Porter points out that every person has a conflicted will. We will conflicting outcomes—for instance I might want an extra piece of cake, but I also might want to look good on an upcoming family vacation to the beach. The decision to follow Jesus is the decision to choose a side in these conflicting desires. By gaining Jesus, I forsake some of my other desires. He writes about the old self and the decision to follow:


“If you follow Jesus, this old version of you served a different master: your old desires. You were at the mercy of whatever you wanted, for better or for worse. To say yes to Jesus is to say no to innumerable competing options. No to shopping however I want, spending my money however I want, eating however I want. No to hyperindividualism, not to social media image curation, no to me-first, careerism, getting ahead, being liked, the American dream. No to my sexuality expressed however I want.
Instead, the disciple of Jesus, by definition, says to his or her Master: What you say to do, I will do. Where you say to go, I will go. You are the Master; I am the apprentice.” (217)

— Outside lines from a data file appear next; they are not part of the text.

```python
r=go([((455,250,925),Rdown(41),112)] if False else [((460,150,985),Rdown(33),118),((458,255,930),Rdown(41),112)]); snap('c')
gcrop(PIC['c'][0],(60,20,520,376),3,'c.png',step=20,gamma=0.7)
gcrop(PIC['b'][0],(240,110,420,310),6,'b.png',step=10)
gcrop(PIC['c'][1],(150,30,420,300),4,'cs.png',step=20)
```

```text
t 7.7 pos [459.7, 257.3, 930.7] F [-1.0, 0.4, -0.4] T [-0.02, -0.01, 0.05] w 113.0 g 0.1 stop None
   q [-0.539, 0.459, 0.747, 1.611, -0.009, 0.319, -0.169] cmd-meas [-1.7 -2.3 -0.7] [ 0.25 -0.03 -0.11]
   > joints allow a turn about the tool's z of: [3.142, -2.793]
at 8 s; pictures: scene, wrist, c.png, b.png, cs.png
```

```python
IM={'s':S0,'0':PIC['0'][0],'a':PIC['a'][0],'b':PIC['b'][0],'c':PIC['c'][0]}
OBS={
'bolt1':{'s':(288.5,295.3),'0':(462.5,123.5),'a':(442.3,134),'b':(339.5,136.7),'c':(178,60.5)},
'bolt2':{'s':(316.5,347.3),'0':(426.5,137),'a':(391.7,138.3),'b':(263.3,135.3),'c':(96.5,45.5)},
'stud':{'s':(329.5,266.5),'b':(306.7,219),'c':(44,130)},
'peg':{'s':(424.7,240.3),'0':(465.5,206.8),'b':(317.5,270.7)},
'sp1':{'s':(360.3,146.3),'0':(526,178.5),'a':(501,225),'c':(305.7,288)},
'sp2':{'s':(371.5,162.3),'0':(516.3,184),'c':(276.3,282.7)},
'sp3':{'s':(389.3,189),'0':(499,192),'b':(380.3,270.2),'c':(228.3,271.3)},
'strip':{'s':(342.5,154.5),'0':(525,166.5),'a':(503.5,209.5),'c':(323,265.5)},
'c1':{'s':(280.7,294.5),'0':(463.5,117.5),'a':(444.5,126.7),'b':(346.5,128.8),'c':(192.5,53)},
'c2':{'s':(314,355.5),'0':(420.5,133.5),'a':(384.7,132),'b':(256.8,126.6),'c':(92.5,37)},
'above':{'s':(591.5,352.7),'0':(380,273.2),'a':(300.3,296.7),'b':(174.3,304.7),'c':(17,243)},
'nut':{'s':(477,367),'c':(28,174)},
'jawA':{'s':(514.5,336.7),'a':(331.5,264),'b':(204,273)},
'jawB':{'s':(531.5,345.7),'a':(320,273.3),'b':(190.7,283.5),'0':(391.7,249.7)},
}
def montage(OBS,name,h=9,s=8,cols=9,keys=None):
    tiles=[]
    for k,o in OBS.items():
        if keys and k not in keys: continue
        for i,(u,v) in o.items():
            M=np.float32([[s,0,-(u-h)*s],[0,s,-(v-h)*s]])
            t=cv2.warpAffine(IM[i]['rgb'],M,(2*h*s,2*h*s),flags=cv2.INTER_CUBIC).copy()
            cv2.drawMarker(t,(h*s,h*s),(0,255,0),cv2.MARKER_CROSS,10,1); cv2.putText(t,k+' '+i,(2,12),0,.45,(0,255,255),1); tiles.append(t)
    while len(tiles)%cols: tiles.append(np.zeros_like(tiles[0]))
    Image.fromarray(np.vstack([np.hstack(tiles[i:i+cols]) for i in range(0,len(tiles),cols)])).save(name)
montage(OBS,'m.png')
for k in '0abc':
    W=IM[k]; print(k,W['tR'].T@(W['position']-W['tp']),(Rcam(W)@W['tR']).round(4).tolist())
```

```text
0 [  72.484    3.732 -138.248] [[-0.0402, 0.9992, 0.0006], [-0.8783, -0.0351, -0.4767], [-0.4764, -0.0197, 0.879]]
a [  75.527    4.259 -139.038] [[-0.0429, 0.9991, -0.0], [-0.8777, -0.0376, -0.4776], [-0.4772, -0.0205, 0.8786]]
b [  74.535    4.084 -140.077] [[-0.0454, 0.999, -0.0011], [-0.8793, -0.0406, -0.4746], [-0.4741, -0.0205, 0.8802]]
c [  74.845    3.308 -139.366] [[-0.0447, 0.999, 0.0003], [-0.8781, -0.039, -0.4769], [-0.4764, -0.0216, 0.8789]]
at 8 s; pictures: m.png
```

It has become almost a truism: people deconstruct because they don’t want to change their lifestyles. When confronted over sin by their church, they choose sin over church. While I don’t think this generalization is completely fair (and Porter doesn’t make it), there is enough truth in the sentiment that it sticks. Following Jesus means denying yourself. There will always be things that our old self desires to do that we must say “no” to in the name of Christian discipleship. There is no getting around that.


Do you think refusal to deny oneself is a major contributor to deconstruction? Are those who leave more guilty than those who stay?